Australian hopes to convert solid finishes into a victory

Sandwich: Perhaps Jason Day was built for the peculiar rigours of golf's toughest events. Perhaps he was steeled to be a star.
Savouring his first taste of Royal St George's and even able to summon a time-honoured raucous Antipodean salute to our weather, he could pass as your typical laid back Queensland surfer dude, if not for one quietly intense observation.
"I enjoy the major championships because it shows what type of person you are, it shows what you've got inside," says the man who may end up being to Australian golf what Rory McIlroy currently is to the sport in Britain.
What the 23-year-old appears to have inside is a strength, fire and drive which could yet see him challenge our ‘Rors' as golf's next superstar.
Day ought to have precious little chance, having swanned in at the start of the week with no experience of links play except for his sole visit to St Andrews, when he finished 60th, last year. But then didn't everyone say the same when he breezed into Augusta for the first time in April and finished runner up? He was second at the US Open at Congressional too, considerable back-to-back achievements which would have catapulted him right into the spotlight if all the outbreaks of Rorymania had not blinded everyone.
So even if he laughs "all this stuff is totally new to me" while trying out a weird and wonderful assortment of shots to cope with the swirling gusts around this Kent moonscape, he still has the confidence to believe he could go one better this week by becoming the first Australian to win the Open since his fellow Queenslander Greg Norman in 1993.
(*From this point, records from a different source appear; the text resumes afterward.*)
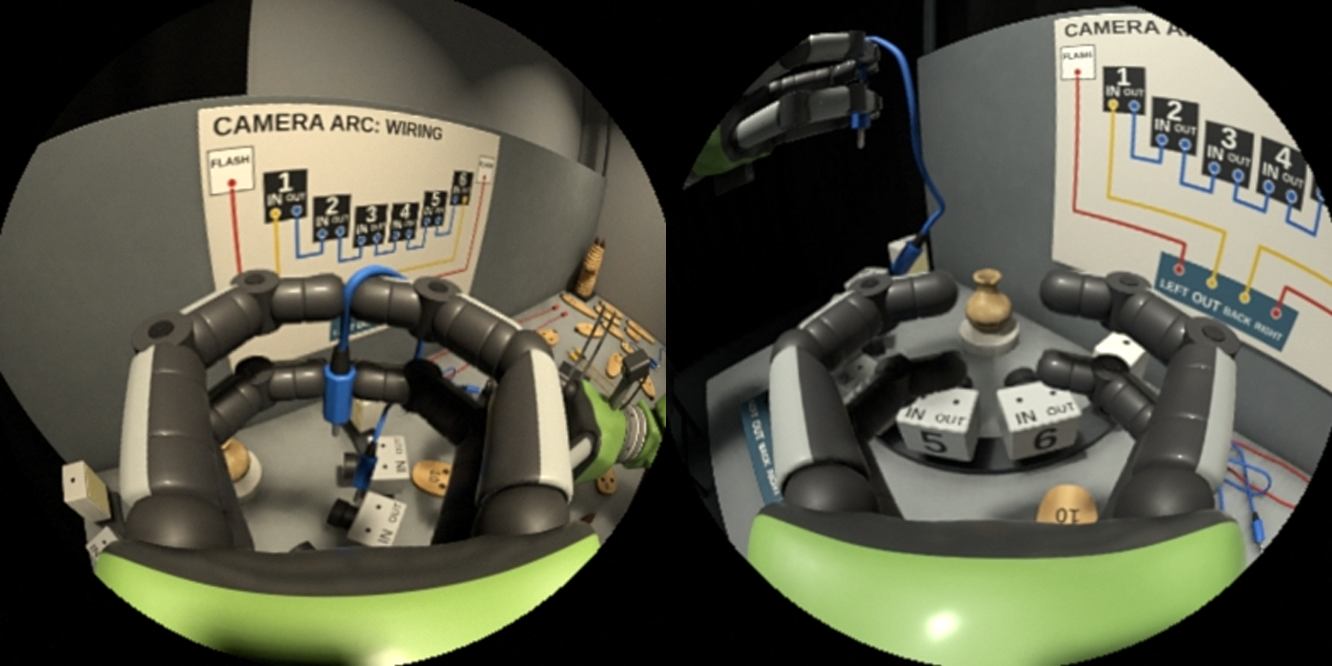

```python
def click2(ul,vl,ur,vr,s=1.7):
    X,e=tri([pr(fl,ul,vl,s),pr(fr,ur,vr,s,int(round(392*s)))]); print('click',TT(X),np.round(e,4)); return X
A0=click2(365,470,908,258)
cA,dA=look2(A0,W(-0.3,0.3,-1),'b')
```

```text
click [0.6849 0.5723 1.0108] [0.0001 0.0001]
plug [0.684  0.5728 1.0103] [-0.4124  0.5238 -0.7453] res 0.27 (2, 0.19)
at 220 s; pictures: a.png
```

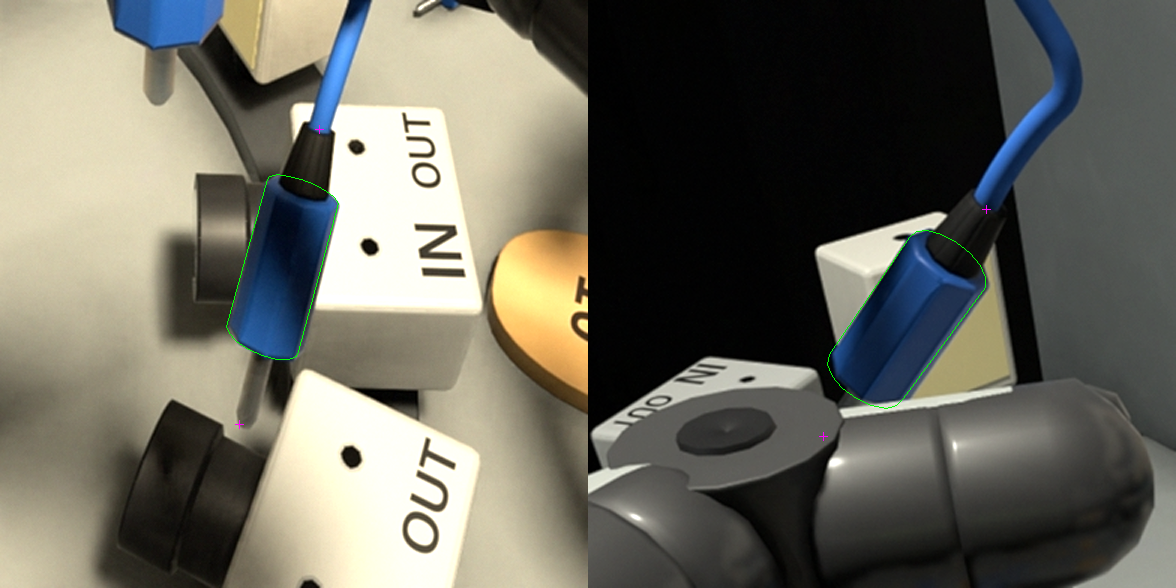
Having finished in the top 10 seven times in 14 starts this year, he wants a piece of McIlroy's action and is not shy to admit it. There is a determination about his work and such a methodical slowness that one nickname thrown his way is "All", because it seemingly takes him all day to get around.
Amazing journey
Few back home would put anything past him, such has been a journey from troubled beginnings that Day describes as "amazing".
Born in impoverished circumstances in the little town of Beaudesert to an Australian father and Filipino mother, the trip started with him being given a three wood which his dad found when chucking away some rubbish. Golf obsessed him, but after his father died of cancer, splits developed in the family and Day ended up, by his own admission, going off the rails, getting into fights and under-age drinking.
"I had a pretty hard time growing up through my teenage years. I did a lot of stupid things," he said. "But I guess it reflects on the person I am today. I never had many things growing up, so I take everything seriously, work pretty hard and don't take things for granted. It's made me into a better person."
Day's life changed when his mother remortgaged their house to be able to afford to send him to boarding school. There he met his coach Colin Swatton, who became a disciplined father figure, and a schoolmate lent him a book about Tiger Woods, which convinced the 14-year-old that he would have to work with similar manic intensity if he wanted to beat the world.
Youngest winner
From being a tearaway, he had become practically monastic. Then he gambled courageously on launching a pro career in the United States and became the youngest to win on the developmental Nationwide tour, before causing some controversy with his pronouncement as a 19-year-old that "I'm sure I can take Tiger down". And this, remember, when Woods was in his pomp.
It was not arrogance even if it was ill-advised. No, it was simply the self-belief of a boy who knew how good he was. And now everyone else is learning to appreciate it too.